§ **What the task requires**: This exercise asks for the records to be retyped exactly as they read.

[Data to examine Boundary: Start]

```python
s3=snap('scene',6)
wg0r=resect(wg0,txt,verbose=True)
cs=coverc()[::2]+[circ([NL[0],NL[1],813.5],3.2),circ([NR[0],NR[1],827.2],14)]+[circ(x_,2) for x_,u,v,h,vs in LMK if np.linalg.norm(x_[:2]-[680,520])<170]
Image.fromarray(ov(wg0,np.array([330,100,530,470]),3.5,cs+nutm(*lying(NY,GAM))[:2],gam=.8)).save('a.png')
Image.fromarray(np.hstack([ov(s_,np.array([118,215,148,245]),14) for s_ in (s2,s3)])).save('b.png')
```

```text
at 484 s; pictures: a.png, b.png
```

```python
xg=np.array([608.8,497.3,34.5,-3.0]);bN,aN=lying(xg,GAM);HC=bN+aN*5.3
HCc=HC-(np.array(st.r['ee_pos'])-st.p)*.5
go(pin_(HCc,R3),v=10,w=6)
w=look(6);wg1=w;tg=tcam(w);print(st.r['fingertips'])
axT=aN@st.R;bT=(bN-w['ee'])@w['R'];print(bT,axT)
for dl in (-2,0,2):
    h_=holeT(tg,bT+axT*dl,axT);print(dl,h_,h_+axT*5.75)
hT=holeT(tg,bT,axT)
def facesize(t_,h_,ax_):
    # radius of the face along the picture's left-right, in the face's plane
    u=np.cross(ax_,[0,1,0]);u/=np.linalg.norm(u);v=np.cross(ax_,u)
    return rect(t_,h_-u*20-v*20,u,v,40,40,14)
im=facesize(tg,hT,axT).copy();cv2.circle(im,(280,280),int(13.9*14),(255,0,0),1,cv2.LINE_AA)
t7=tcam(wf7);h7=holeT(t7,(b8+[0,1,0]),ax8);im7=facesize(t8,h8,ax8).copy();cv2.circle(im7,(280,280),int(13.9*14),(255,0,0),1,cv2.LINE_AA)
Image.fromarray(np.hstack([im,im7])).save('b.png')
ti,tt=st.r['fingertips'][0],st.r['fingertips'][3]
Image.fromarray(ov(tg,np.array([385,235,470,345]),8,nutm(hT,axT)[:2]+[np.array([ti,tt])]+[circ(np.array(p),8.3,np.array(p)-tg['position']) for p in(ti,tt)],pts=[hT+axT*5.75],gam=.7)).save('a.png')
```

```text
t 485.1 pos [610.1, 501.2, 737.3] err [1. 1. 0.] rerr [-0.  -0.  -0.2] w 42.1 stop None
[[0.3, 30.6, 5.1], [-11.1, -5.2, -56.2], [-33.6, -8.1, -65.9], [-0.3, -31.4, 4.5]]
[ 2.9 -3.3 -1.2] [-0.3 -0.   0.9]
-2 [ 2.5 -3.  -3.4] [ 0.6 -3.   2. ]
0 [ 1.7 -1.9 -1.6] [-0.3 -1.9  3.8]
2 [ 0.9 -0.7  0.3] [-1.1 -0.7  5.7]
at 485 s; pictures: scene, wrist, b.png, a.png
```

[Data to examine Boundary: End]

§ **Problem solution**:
```python
s3=snap('scene',6)
wg0r=resect(wg0,txt,verbose=True)
cs=coverc()[::2]+[circ([NL[0],NL[1],813.5],3.2),circ([NR[0],NR[1],827.2],14)]+[circ(x_,2) for x_,u,v,h,vs in LMK if np.linalg.norm(x_[:2]-[680,520])<170]
Image.fromarray(ov(wg0,np.array([330,100,530,470]),3.5,cs+nutm(*lying(NY,GAM))[:2],gam=.8)).save('a.png')
Image.fromarray(np.hstack([ov(s_,np.array([118,215,148,245]),14) for s_ in (s2,s3)])).save('b.png')
```

```text
at 484 s; pictures: a.png, b.png
```

```python
xg=np.array([608.8,497.3,34.5,-3.0]);bN,aN=lying(xg,GAM);HC=bN+aN*5.3
HCc=HC-(np.array(st.r['ee_pos'])-st.p)*.5
go(pin_(HCc,R3),v=10,w=6)
w=look(6);wg1=w;tg=tcam(w);print(st.r['fingertips'])
axT=aN@st.R;bT=(bN-w['ee'])@w['R'];print(bT,axT)
for dl in (-2,0,2):
    h_=holeT(tg,bT+axT*dl,axT);print(dl,h_,h_+axT*5.75)
hT=holeT(tg,bT,axT)
def facesize(t_,h_,ax_):
    # radius of the face along the picture's left-right, in the face's plane
    u=np.cross(ax_,[0,1,0]);u/=np.linalg.norm(u);v=np.cross(ax_,u)
    return rect(t_,h_-u*20-v*20,u,v,40,40,14)
im=facesize(tg,hT,axT).copy();cv2.circle(im,(280,280),int(13.9*14),(255,0,0),1,cv2.LINE_AA)
t7=tcam(wf7);h7=holeT(t7,(b8+[0,1,0]),ax8);im7=facesize(t8,h8,ax8).copy();cv2.circle(im7,(280,280),int(13.9*14),(255,0,0),1,cv2.LINE_AA)
Image.fromarray(np.hstack([im,im7])).save('b.png')
ti,tt=st.r['fingertips'][0],st.r['fingertips'][3]
Image.fromarray(ov(tg,np.array([385,235,470,345]),8,nutm(hT,axT)[:2]+[np.array([ti,tt])]+[circ(np.array(p),8.3,np.array(p)-tg['position']) for p in(ti,tt)],pts=[hT+axT*5.75],gam=.7)).save('a.png')
```

```text
t 485.1 pos [610.1, 501.2, 737.3] err [1. 1. 0.] rerr [-0.  -0.  -0.2] w 42.1 stop None
[[0.3, 30.6, 5.1], [-11.1, -5.2, -56.2], [-33.6, -8.1, -65.9], [-0.3, -31.4, 4.5]]
[ 2.9 -3.3 -1.2] [-0.3 -0.   0.9]
-2 [ 2.5 -3.  -3.4] [ 0.6 -3.   2. ]
0 [ 1.7 -1.9 -1.6] [-0.3 -1.9  3.8]
2 [ 0.9 -0.7  0.3] [-1.1 -0.7  5.7]
at 485 s; pictures: scene, wrist, b.png, a.png
```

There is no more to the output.